Propos de la journée
En avril dernier paraissait une étude nationale, menée par l’IFOP pour la Fondation Art Explora, en partenariat avec France Culture, dédiée aux pratiques culturelles des Français. Conduite auprès de plus de 4 000 personnes, celle-ci montre que, bonne nouvelle, nos concitoyens considèrent très largement (à 86%) que la culture est essentielle. Mais l’optimisme s’arrête vite : leurs pratiques culturelles ont cependant lourdement chuté en 8 ans et 20 % d’entre eux n’en ont eu aucune au cours des douze derniers mois. Au sein de ce constat peu brillant, les musées ne font pas exception. En 2017, les répondants étaient 62% à affirmer qu’ils avaient visité un musée ou une exposition dans l’année. En 2026, ils sont seulement 43%. L’accès à la culture ne semble pas plus compliqué aujourd’hui qu’en 2017, et 66% des Français le jugent aisé, soit un chiffre inchangé depuis la dernière étude. Alors qu’est-ce qui explique ce recul ? Parmi les raisons invoquées, le manque d’envie arrive en tête. Les contraintes du quotidien (manque de temps, emprise de la routine des agendas…), l’anticipation (nécessité de se renseigner sur les programmations, de préparer une visite…), et l’expérience possiblement déceptive (peur d’être déçu, inconfort de visite, affluence…) sont autant de facteurs qui découragent la pratique culturelle et la venue au musée.
Depuis de nombreuses années, les musées ont développé une offre riche, nourrie d’une expertise scientifique poussée qui fonde leur crédibilité auprès des publics. Ils ont multiplié les propositions de médiation axées sur la délivrance de contenus pédagogiques fiables et accessibles. Ils ont su, avec excellence, jouer la carte éducative, assumant pleinement cette mission de développement et de partage de connaissance, assignée dans la définition du musée de l’ICOM dès 1974. Cette mission fondamentale demeure inscrite dans la dernière définition votée par l’ICOM à Prague en 2022 :
« Un musée est une institution permanente, à but non lucratif et au service de la société, qui se consacre à la recherche, la collecte, la conservation, l’interprétation et l’exposition du patrimoine matériel et immatériel. Ouvert au public, accessible et inclusif, il encourage la diversité et la durabilité. Les musées opèrent et communiquent de manière éthique et professionnelle, avec la participation de diverses communautés. Ils offrent à leurs publics des expériences variées d’éducation, de divertissement, de réflexion et de partage de connaissances. »

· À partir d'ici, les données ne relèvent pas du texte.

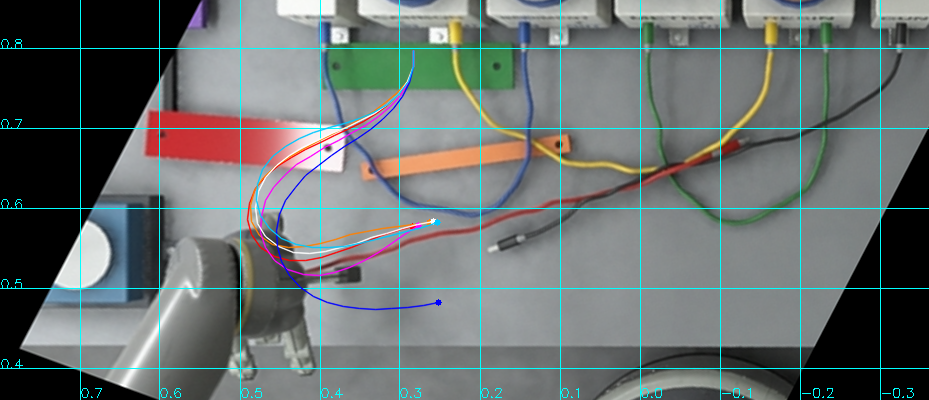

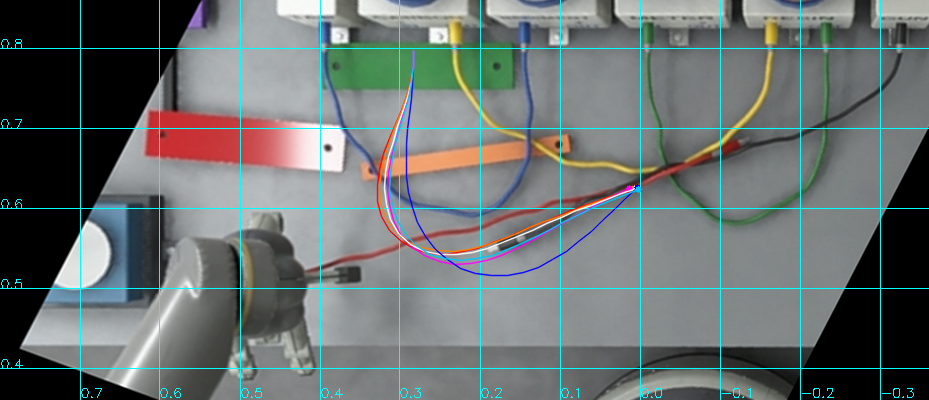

Mais un terme, lui aussi apparu en 1974, et conservé dans la définition de 2007, a disparu, au profit du mot « divertissement » : la « délectation », terme jugé sans doute par trop suranné.
Alors que l’étude d’Art Explora met en exergue une forme de désenchantement de la culture, et alors que les réflexions autour de la médiation dite sensible se développent au sein des musées en France et dans le monde, il nous a semblé important de revenir sur les notions de plaisir et d’émotion induites par la visite muséale et la rencontre avec les lieux, les œuvres, les personnes. Dans une époque secouée par les crises et l’insécurité psychique, où les rythmes quotidiens fractionnent l’attention, où la santé mentale est décrétée grande cause nationale, comment les musées peuvent-ils être investis comme des espaces refuges, amener à une forme d’émerveillement et contribuer aux mieux-être de leurs visiteurs et visiteuses ? Les musées ont évidemment de nombreux atouts pour faire ré-apparaitre l’envie : leurs collections, vecteurs d’émotions ; leurs lieux, espaces protégés, leur temps, celui du ralentissement, leur manière d’être au monde, au croisement de l’intellect et de la physicalité. Dès lors, comment susciter le désir de musée ? Comment en établir les conditions d’émergence ? Comment le maintenir dans la durée ?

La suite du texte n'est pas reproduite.